Cuando el pasado viernes soldados y milicianos leales al presidente sirio, Bashar el Asad, entraron en Murak, el pueblo estaba desierto: absolutamente todos los edificios -si es que alguno queda, a estas horas, aún en pie- estaban vacíos al completo. En Murak no hay ni un alma. Ese día, además, las fuerzas de Asad rodearon y dispararon contra la base militar turca situada a apenas un kilómetro al sur de esta localidad y que alberga a unos 200 soldados, según el Gobierno de Ankara. Una muestra más de la tensión en la zona. Una eventual escaramuza entre turcos y sirios, aunque poco probable, podría complicar aún más el futuro incierto de la guerra civil siria.

Además de Murak, todo el sur de la provincia de Idleb, controlada por fuerzas rebeldes, se ha vaciado en los últimos meses. 500.000 personas han huido de allí hacia el norte desde finales de abril; cerca de 100.000 únicamente esta última semana. Todos, sin excepción, huyen de lo mismo: de los bombardeos constantes y diarios de la aviación de Asad y su principal aliado, Rusia.

«El objetivo siempre es el mismo -dice el Observatorio Sirio de los Derechos Humanos (OSDH), una organización con informantes en la zona en conflicto-, forzar a los civiles a que se vayan. Lo hacen escuadrones de aviones y helicópteros del régimen y de Rusia, que atacan el área con cientos de bombardeos y barriles bomba, además de morteros y misiles usando tanques y artillería».

Desde el 30 de abril, cuando empezó la ofensiva de Asad para tomar Idleb, han muerto cerca de 1.000 civiles. De ellos 243 son niños y 174 mujeres, según la OSDH. Los objetivos de los bombardeos no son siempre puestos militares de las milicias, sino muchas veces guarderías, escuelas, mezquitas, mercados y hospitales, denuncian varias organizaciones.

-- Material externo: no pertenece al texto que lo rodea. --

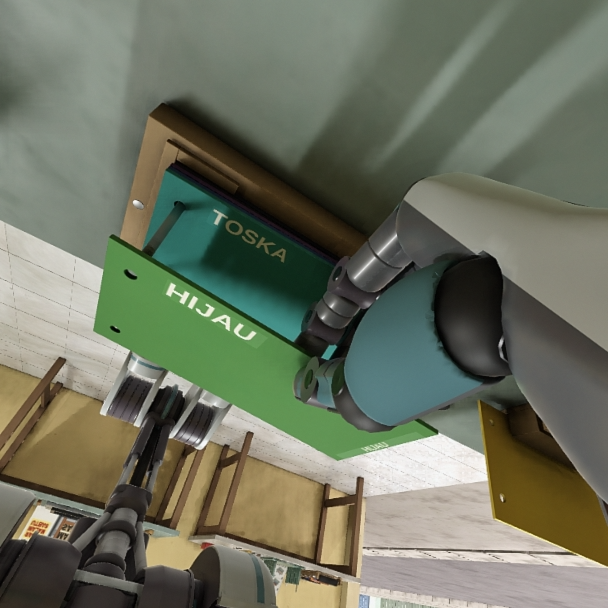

En setiembre del 2018 parecía que la situación en Idleb había sido encarrilada después de que el presidente ruso, Vladímir Putin, y el turco, Recep Tayyip Erdogan, firmaran un acuerdo por el que se establecía, a partir de entonces, un alto el fuego en la región, la última bajo control de los opositores a Damasco.

Según el pacto, Rusia se comprometió a no provocar otra crisis de refugiados hacia las fronteras turcas, y Turquía, a cambio, prometió eliminar de allí a Hayat Tahrir al Sham (HTS), una milicia yihadista heredera de Jabhat Al Nusra, filial de Al Qaeda. Los bombardeos sobre Idleb cesarían y Turquía construiría puestos de observación para controlar y pacificar la región.

El acuerdo murió joven: los bombardeos masivos volvieron en abril. Desde entonces caen sobre Idleb cerca de un centenar de bombas diarias. En la región viven 3,5 millones de personas; la mitad de las cuales son desplazados procedentes de otros lugares de Siria que huyeron de la política de tierra quemada de Asad y Rusia. Asad ha prometido que no parará hasta que no tenga todo el país bajo su control.

Tampoco Turquía cumplió con el acuerdo. Desde su firma, la milicia yihadista ha pasado de controlar el 40% de Idleb a dominarla por completo.

«El memorándum ha sido torpedeado por el régimen de Asad y por los extremistas de Hayat Tahrir al Sham», considera Ömer Özkizilcik, experto en seguridad y miembro del think tank turco SETA, cercano a las posiciones del Gobierno de Erdogan. «Asad bombardea deliberadamente Idleb para evitar que haya un alto el fuego real y conquistar la región por entero».

Pero Asad no lo tendrá tan fácil. Si logra controlar Idleb, como se prevé, faltarán dos regiones aún en manos de los rebeldes. La primera se encuentra en el este, donde las milicias kurdas, apoyadas por EEUU, han establecido un pseudopaís independiente. Damasco y estas milicias, las YPG, negocian para reunificarse en un futuro.

La otra región será más difícil. Turquía, junto a varias milicias opositoras, controla con su propio Ejército tres provincias fronterizas: Azaz, Jarabulus y Afrín, que las fuerzas de Asad nunca se han atrevido a tocar.